March 24 (Bloomberg) -- The South Korean government welcomed President Barack Obama’s nomination of Dartmouth College president Jim Yong Kim, a Seoul-born U.S. citizen, to become the next president of the World Bank, the global lender that seeks to reduce poverty.
South Korean President Lee Myung Bak’s office “highly appreciates” the nomination, which will “help the overseas Korean community,” presidential spokesman Park Jeong Ha said today in a statement.
Kim, 52, who has served as Dartmouth College president since 2009, moved with his family to the U.S. when he was five.
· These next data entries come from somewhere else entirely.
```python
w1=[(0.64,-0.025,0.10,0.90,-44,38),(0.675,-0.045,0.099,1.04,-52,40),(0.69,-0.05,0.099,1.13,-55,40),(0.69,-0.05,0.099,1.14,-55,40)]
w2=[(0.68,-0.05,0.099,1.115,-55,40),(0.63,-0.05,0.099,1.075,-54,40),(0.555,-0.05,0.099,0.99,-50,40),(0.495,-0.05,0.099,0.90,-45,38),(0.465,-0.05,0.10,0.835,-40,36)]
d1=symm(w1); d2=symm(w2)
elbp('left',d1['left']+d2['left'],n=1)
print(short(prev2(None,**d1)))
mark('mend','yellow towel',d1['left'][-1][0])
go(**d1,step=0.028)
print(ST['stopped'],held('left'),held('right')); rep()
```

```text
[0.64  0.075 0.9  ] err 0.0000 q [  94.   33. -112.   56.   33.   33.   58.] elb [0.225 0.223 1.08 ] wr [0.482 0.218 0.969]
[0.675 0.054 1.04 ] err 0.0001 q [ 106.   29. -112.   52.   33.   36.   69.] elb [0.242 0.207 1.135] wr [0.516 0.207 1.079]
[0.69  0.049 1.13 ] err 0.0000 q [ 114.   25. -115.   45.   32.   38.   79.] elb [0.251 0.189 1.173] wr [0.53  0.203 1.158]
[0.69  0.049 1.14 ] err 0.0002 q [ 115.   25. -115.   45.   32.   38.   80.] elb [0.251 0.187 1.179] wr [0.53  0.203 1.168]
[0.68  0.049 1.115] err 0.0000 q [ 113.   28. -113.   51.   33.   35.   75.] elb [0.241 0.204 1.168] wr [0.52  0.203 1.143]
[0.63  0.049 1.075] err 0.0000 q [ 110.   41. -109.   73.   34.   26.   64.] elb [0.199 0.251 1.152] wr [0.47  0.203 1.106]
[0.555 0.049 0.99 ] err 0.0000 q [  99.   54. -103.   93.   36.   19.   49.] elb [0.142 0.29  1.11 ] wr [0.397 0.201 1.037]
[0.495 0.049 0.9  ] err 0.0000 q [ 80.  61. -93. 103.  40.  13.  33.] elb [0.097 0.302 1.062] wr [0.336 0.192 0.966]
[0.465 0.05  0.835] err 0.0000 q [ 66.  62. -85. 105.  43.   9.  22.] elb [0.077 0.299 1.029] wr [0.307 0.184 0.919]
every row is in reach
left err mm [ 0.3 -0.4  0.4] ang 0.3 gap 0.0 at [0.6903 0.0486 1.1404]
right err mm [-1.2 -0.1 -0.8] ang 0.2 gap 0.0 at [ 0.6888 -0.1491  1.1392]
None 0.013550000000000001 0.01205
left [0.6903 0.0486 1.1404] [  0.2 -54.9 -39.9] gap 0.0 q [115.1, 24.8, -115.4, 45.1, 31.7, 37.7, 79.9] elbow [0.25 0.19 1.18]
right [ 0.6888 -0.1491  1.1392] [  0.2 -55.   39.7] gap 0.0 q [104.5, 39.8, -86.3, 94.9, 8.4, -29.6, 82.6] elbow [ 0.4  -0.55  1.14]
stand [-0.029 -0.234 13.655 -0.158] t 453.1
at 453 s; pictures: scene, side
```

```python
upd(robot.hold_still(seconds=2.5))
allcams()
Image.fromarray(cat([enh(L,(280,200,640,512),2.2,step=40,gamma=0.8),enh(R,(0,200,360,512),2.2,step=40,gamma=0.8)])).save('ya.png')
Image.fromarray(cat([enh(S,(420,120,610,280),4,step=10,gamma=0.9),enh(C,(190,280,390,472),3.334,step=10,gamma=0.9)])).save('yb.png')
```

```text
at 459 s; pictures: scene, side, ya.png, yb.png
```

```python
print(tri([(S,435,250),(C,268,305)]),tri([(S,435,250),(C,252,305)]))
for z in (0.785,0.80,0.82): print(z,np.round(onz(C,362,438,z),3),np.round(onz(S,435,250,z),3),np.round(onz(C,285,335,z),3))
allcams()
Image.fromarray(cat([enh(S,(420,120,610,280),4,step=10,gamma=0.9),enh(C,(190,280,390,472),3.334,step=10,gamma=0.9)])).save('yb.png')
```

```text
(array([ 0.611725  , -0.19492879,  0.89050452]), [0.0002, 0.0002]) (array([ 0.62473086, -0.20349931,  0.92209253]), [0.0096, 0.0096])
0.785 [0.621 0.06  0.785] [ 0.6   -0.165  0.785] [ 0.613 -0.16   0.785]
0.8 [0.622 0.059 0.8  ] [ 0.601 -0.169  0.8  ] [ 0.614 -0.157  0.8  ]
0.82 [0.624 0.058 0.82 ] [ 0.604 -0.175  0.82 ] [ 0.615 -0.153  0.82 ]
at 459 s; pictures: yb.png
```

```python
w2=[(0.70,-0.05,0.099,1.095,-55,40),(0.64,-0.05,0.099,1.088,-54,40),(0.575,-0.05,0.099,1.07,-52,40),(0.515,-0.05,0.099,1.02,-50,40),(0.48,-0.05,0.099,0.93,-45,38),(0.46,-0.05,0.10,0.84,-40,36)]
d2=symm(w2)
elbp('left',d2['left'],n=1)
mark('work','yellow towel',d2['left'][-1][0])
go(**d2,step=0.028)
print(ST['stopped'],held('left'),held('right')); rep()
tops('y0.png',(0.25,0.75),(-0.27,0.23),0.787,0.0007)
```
He graduated from Brown University in 1982 and in 1991, earned his M.D. from Harvard University, where he later led its department of Global Health and Social Medicine.
Kim received a MacArthur Foundation fellowship, popularly called a “genius award,” in 2003. He also served as director of the World Health Organization’s HIV/AIDS department, where he focused on initiatives to help developing countries improve their treatment, prevention and care programs.
“Kim is the best man to fulfill the duty as the president of the World Bank to reform the organization and continue the fight against poverty based on his vast experience in international health care and development,” Bahk Jae Wan, the South Korean minister of strategy and finance, said in an e-mailed statement dated yesterday.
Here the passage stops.